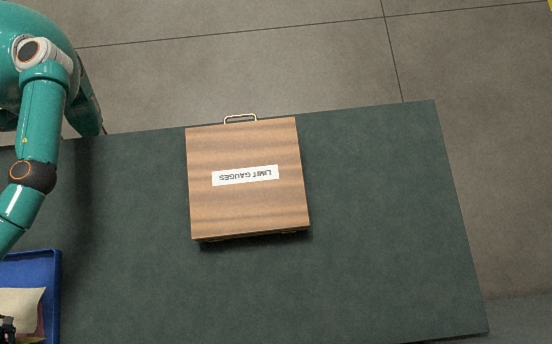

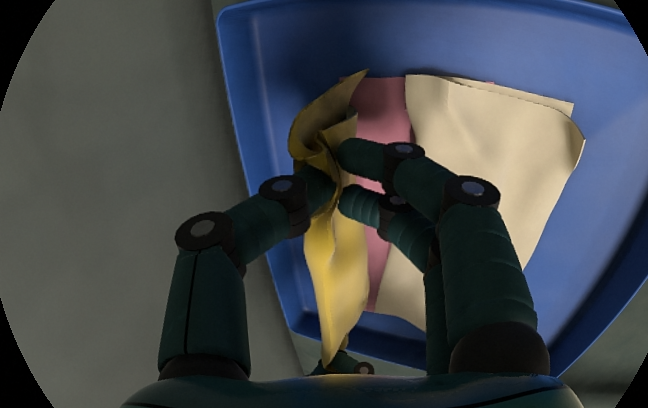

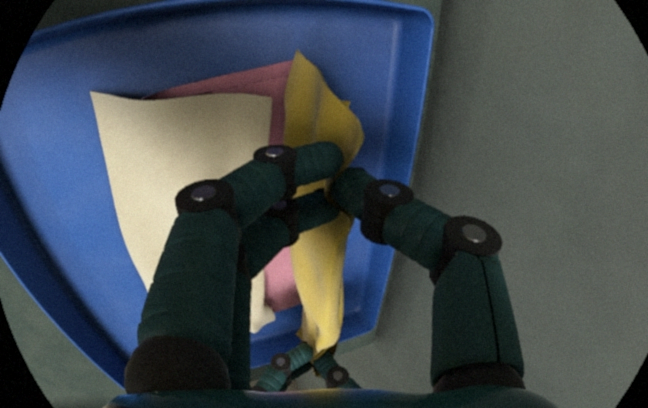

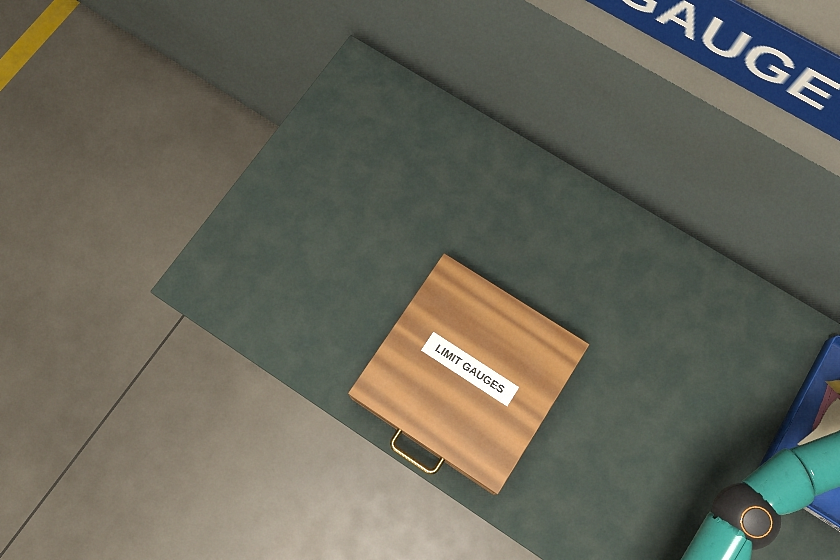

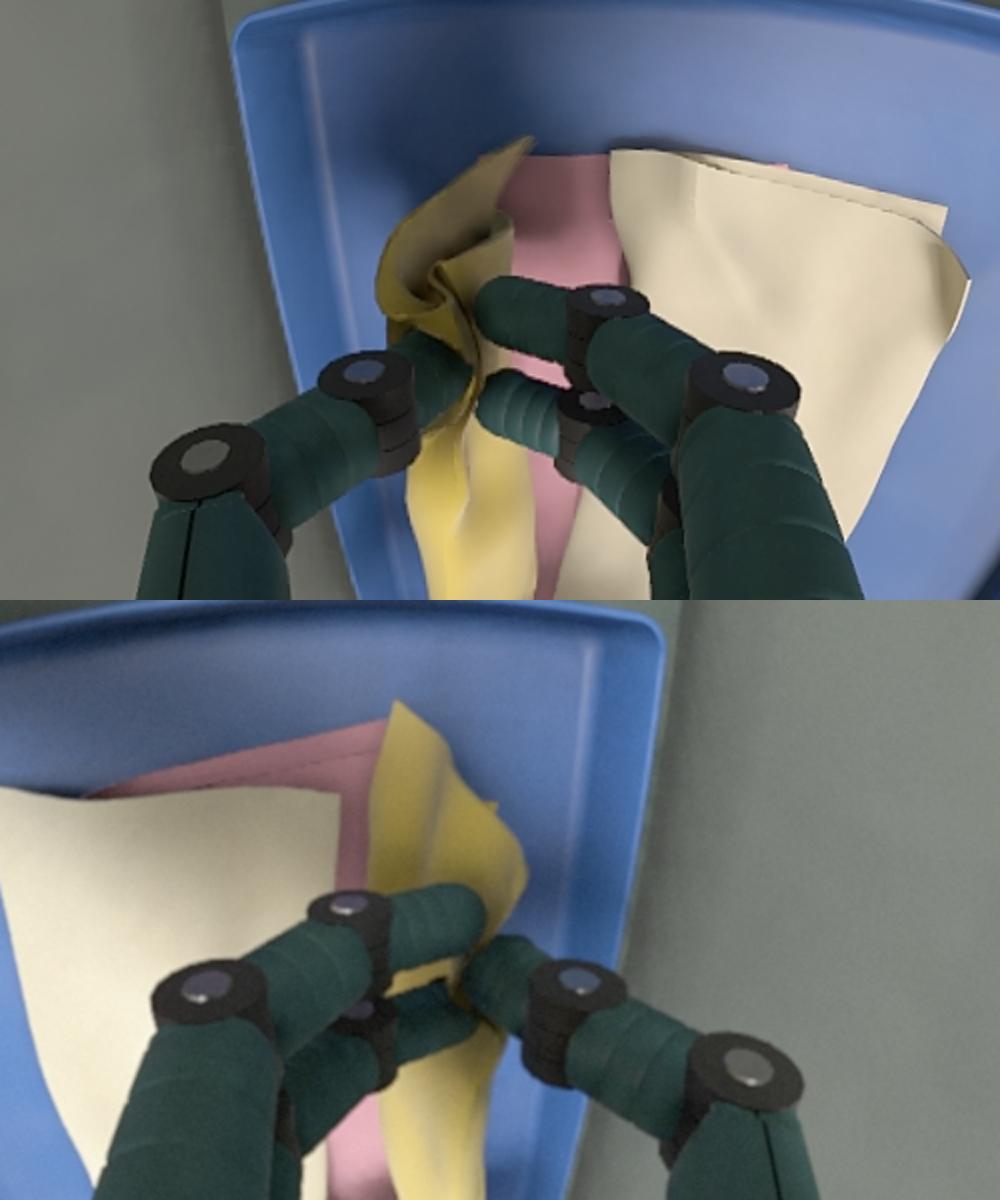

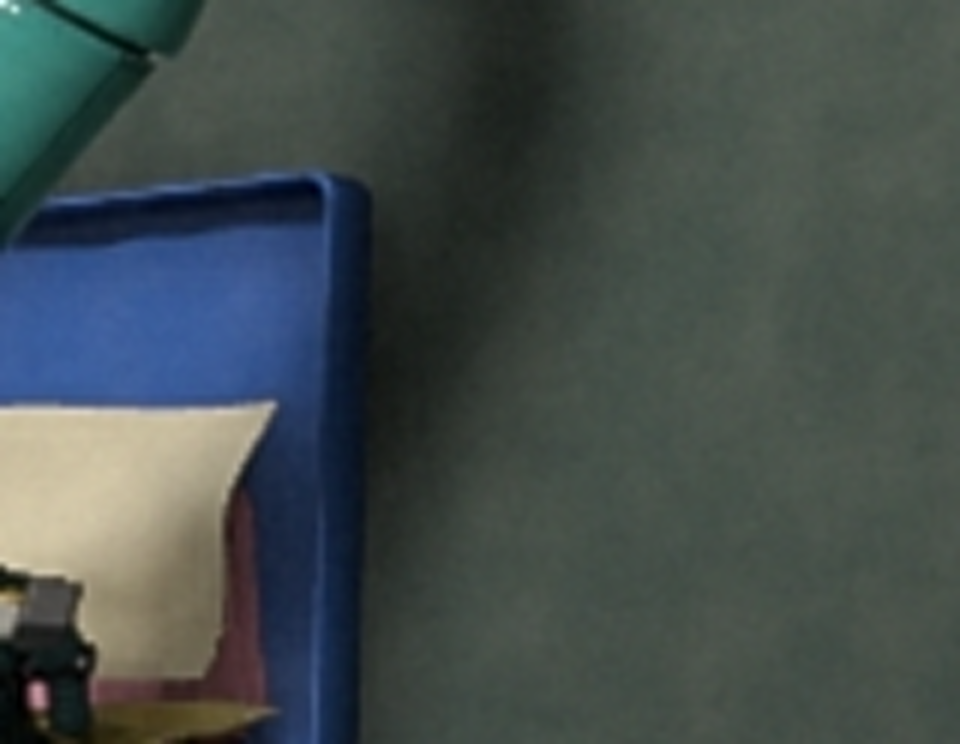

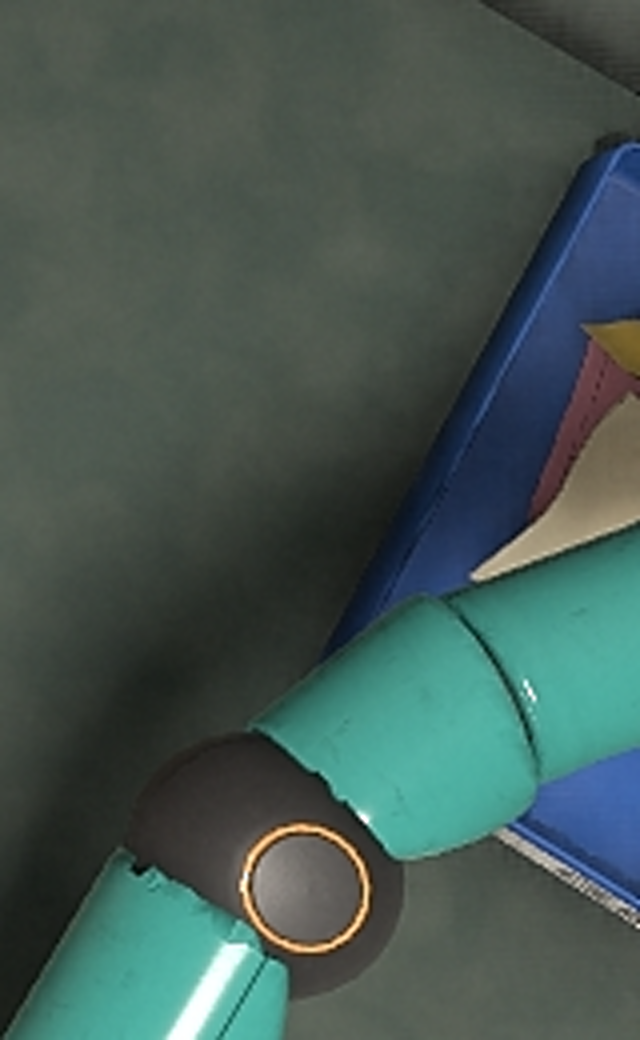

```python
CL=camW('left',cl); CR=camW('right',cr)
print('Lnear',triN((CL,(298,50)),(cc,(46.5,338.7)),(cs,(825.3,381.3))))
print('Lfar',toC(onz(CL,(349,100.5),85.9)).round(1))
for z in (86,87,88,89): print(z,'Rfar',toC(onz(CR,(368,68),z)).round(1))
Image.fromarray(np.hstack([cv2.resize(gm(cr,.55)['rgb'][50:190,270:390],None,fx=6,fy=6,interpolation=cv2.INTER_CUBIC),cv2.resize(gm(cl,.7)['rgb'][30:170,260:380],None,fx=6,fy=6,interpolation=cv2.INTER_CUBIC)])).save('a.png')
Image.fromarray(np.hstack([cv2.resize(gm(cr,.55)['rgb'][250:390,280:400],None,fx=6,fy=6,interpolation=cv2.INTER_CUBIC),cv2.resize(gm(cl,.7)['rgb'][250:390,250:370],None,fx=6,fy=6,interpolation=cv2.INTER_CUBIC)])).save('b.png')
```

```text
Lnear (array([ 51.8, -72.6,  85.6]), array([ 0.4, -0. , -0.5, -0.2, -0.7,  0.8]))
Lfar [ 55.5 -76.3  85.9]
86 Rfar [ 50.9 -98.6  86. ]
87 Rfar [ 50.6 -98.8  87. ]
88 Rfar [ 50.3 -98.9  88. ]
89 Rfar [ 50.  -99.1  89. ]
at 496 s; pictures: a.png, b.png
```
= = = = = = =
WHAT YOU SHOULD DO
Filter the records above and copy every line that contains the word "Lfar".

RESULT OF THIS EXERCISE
print('Lfar',toC(onz(CL,(349,100.5),85.9)).round(1))
Lfar [ 55.5 -76.3  85.9]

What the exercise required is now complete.